第2話:ハヤテの行方を求めて
旅立ちから数時間後、ナギ達は宿にいた。ナギとミーナは急いで案内された部屋へ行き、ベッドの上で横になった。やれやれと呟きながら、ヒナクは二人の後を追った。ベイトは外に出て、待機しているナボットの所に向かった。
「すまないな、肌寒い中外で待機させて」
「いいんだよ、俺が中に入れば混乱するだろうし。それに、外で寝ることは慣れてるからな。気にしなくていいぜ」
「そうか」
ベイトはそう言うと、宿の主人から伝書鳩を借り、足に手紙を付けて鳩を飛ばした。
「これで城への報告は終了だ。じゃ、おやすみ」
「ああ、いい夢見ろよ~」
ベイトが宿の中に戻った後、ナボットは人目が付かない場所を見つけ、そこで横になった。
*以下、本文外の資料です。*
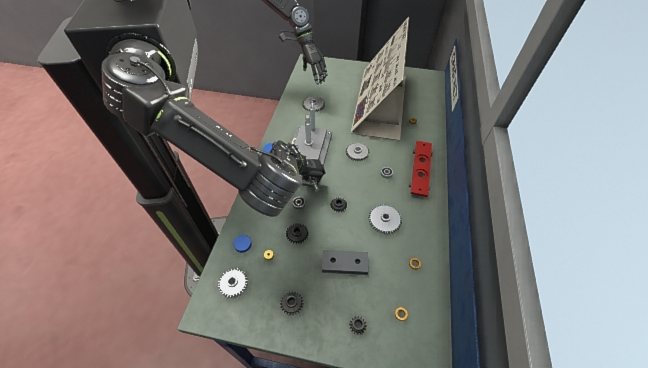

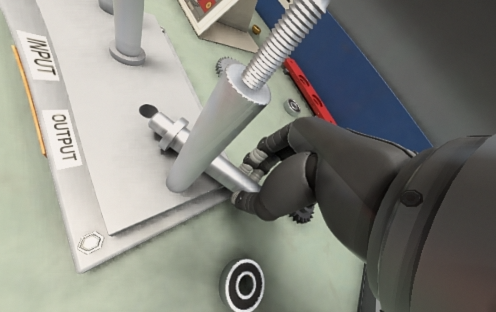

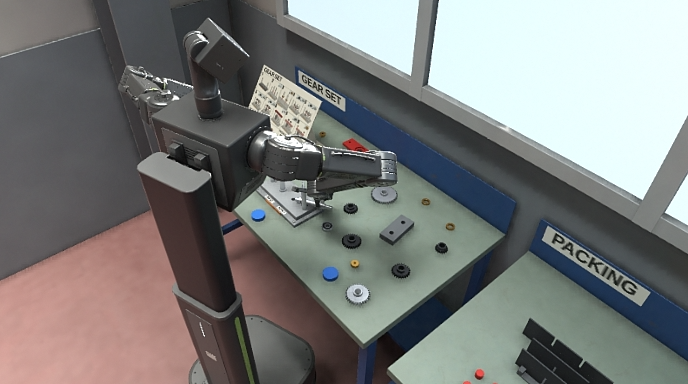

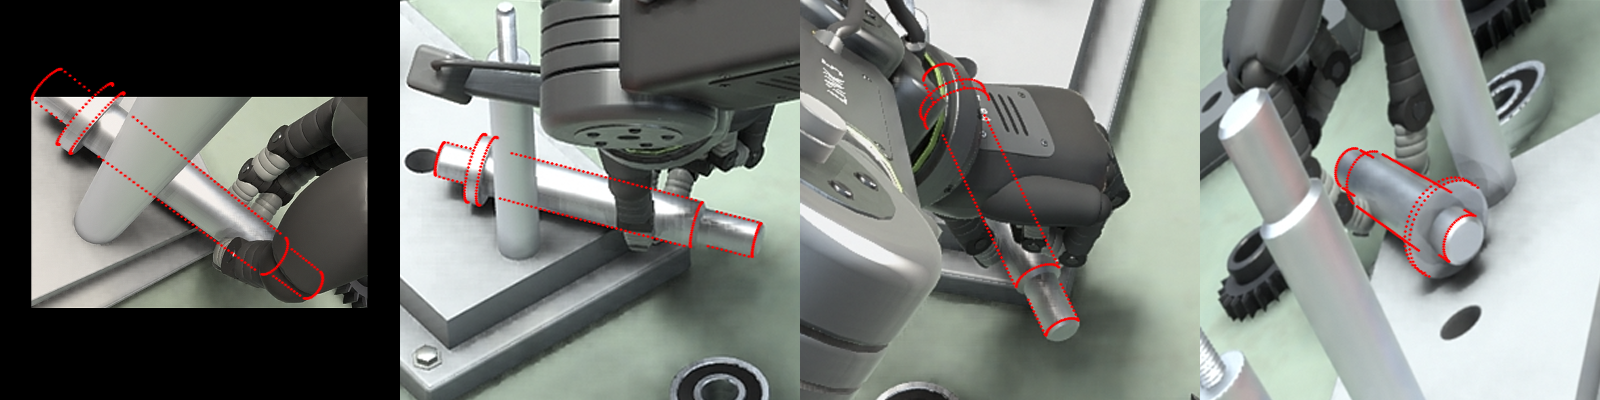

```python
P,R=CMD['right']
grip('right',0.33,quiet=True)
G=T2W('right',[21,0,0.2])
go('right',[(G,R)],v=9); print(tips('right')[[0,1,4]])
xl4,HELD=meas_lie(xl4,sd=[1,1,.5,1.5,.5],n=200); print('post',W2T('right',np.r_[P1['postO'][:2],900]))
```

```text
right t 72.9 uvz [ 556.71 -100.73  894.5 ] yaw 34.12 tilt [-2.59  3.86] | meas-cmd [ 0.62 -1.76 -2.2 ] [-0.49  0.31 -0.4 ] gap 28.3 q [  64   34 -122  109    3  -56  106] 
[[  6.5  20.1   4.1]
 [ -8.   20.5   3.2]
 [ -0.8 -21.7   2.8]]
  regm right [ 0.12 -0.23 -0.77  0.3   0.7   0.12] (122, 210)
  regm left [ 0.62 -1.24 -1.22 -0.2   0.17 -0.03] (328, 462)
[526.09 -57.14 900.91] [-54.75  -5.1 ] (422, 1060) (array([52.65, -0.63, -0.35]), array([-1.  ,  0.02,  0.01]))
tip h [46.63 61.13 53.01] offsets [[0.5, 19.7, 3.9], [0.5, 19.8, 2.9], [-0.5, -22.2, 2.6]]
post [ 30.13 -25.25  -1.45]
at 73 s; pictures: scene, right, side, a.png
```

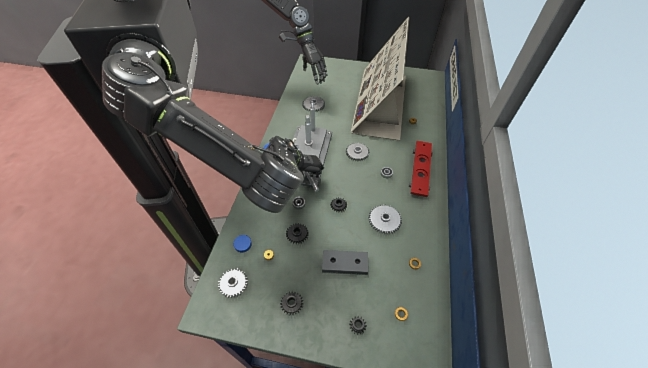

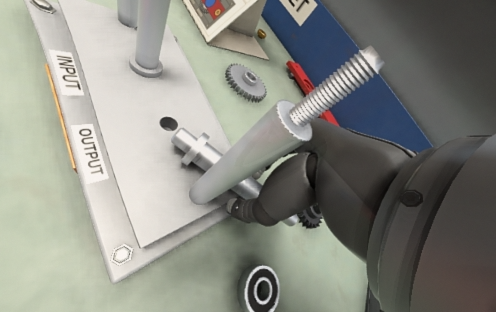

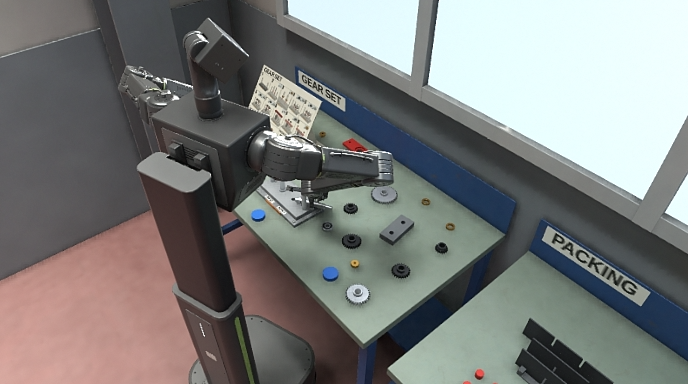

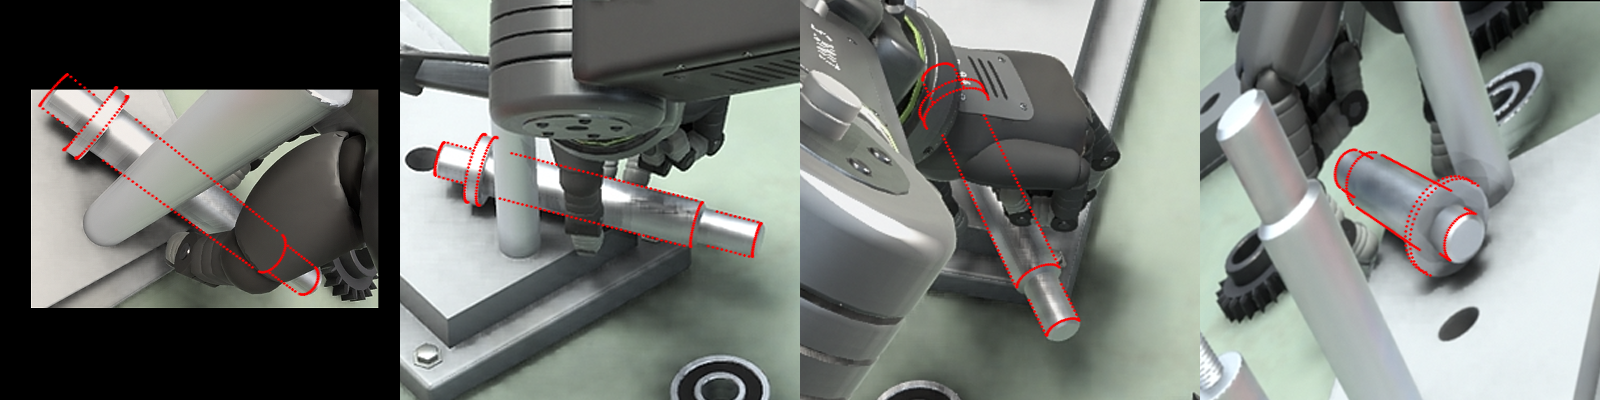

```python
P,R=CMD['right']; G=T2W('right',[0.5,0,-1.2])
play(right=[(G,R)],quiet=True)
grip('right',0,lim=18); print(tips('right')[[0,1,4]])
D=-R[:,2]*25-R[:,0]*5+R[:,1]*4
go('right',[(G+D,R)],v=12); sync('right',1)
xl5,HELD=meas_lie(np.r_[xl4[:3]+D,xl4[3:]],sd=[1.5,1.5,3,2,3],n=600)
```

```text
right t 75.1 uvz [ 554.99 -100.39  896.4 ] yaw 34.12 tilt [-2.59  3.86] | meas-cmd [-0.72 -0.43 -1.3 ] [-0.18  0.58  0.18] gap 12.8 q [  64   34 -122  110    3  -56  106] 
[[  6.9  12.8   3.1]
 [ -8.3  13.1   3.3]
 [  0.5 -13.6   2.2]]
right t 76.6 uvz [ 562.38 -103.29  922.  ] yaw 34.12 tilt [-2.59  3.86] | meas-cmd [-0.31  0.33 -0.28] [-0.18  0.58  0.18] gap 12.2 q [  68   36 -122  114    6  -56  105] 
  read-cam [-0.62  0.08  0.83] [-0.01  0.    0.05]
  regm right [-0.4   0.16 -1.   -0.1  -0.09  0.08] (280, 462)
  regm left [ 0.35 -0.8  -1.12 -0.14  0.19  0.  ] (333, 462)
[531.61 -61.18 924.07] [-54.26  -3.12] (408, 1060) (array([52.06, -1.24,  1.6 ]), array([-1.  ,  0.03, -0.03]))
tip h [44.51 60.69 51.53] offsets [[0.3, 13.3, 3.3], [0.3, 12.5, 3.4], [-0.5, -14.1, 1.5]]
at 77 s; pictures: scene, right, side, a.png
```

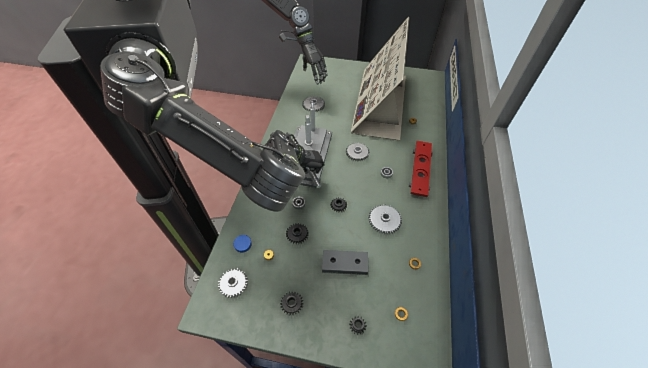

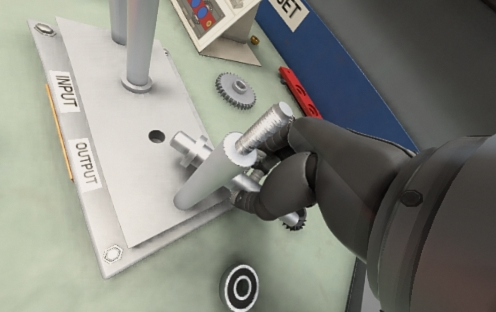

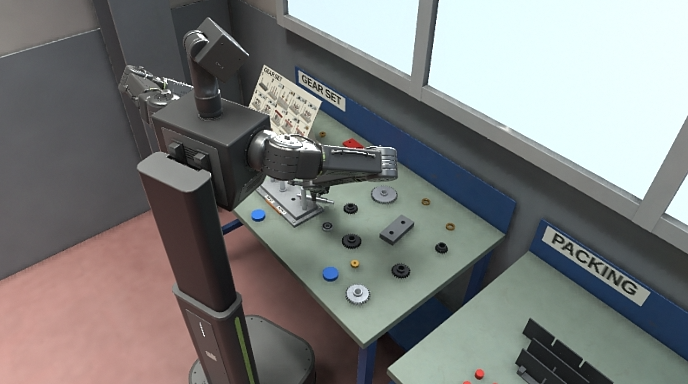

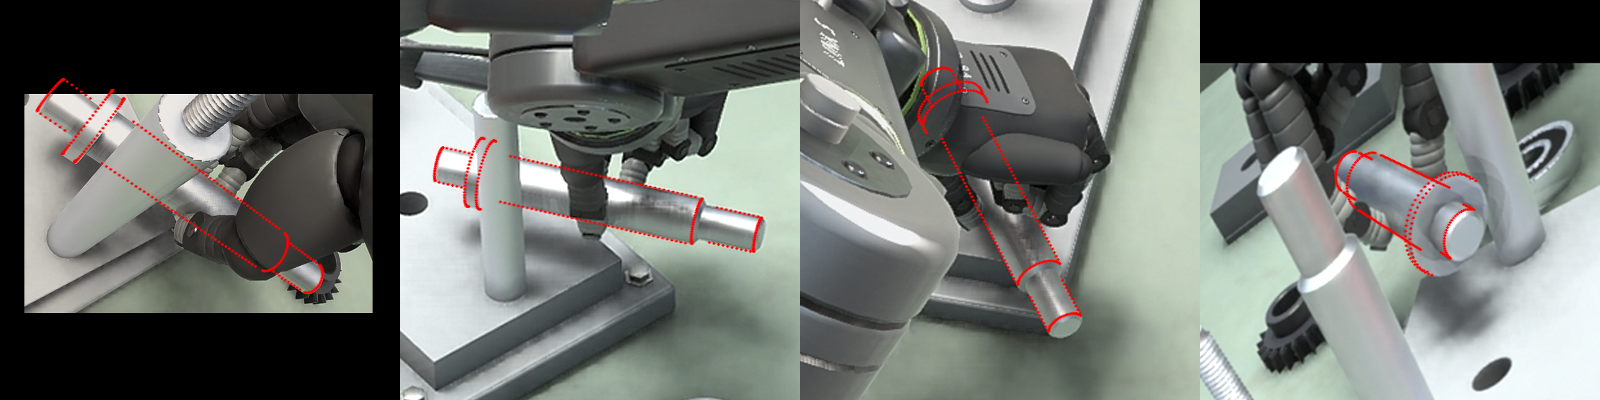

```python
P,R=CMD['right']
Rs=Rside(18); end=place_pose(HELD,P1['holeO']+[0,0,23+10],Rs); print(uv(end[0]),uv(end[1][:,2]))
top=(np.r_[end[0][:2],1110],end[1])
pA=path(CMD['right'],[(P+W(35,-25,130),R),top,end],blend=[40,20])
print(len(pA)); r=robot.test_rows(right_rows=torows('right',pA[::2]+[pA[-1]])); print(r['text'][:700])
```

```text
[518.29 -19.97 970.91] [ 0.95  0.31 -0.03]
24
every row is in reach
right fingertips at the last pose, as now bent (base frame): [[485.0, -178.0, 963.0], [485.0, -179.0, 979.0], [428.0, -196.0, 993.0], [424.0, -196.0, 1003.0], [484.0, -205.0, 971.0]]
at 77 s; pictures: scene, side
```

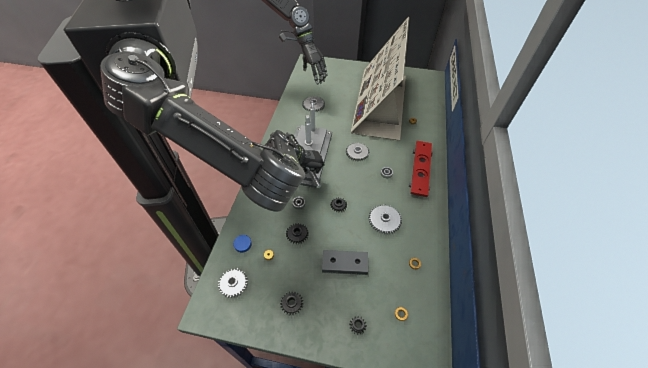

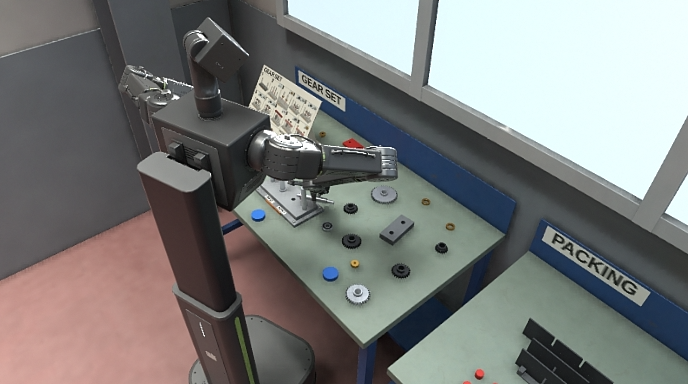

翌朝、準備を整えナギ達は再び旅を始めた。ナギは大きな欠伸をした後、ベイトにこう聞いた。
「なぁ、ウーノの町って後どれ位で着くんだ?」
「二十分も歩けば着きます」
「まだ歩くのか~?」
ナギは大きなため息を吐いた。ナボットは二人の会話を聞き、近くにいるミーナにこう聞いた。
「なぁ、ハヤテってどんな奴なんだ?」
「そうですね……ハヤテさんは真面目で優しい人です。それなりに顔も整っています。ナギ様の片思いの相手なんですよね~」
話を耳にしたナギは、急いでミーナの口をふさいだ。
「バカバカバカバカバカ!この大バカ者が‼なんてことを口にするんだ!?」
「で……でも皆さん知ってますよ」
「だけど喋るな!恥ずかしいだろうが‼」
ナギとミーナの会話を聞き、ナボットは一人納得していた。
「言い争いは後でお願いします。さ、ナギ様の愛しのハヤテを助けに行きましょう」
「ヒナク‼お前クビにしてやろうか‼」
ナギは大きな怒声をあげた。ナボットはこの光景を見て、笑い始めた。
二十分後、ナギ達はウーノの町に着いた。門に入る前に、ナボットがこう言った。
「俺は外で待ってる。騒動になるからな」
「度々すまないな」
会話後、ナギ達は町の中へ入って行った。
「さて、どこで話を聞こうか」
「酒場か警備兵に聞きましょう。何か知っている人がいるかもしれません」
「よし、手分けして聞きに行こう」
「では私とナギ様、ヒナクとミーナで分けよう」
「了解した。待ち合わせは宿屋で。夕方まで話を聞いて回ろう」
その後、ナギ達は二手に分かれて情報収集を始めた。ナギとベイトは酒場へ行き、話を聞こうとした。
「よーし、行くぞー!」
「その前にナギ様、あなたの服を整えましょう」
ベイトにこう言われ、ナギは自分の衣装とベイトの衣装を見比べた。自分の服は綺麗で見ただけでいいとこのお嬢さんと分かってしまう。逆にベイトは城で来ている上級兵士の服ではなく、動きやすい皮の服とマントを装備している。他の人が自分達二人を見て、何あの二人、どんな関係なのだろうと怪しまれてしまう。そう察したナギはすぐに服屋へ向かった。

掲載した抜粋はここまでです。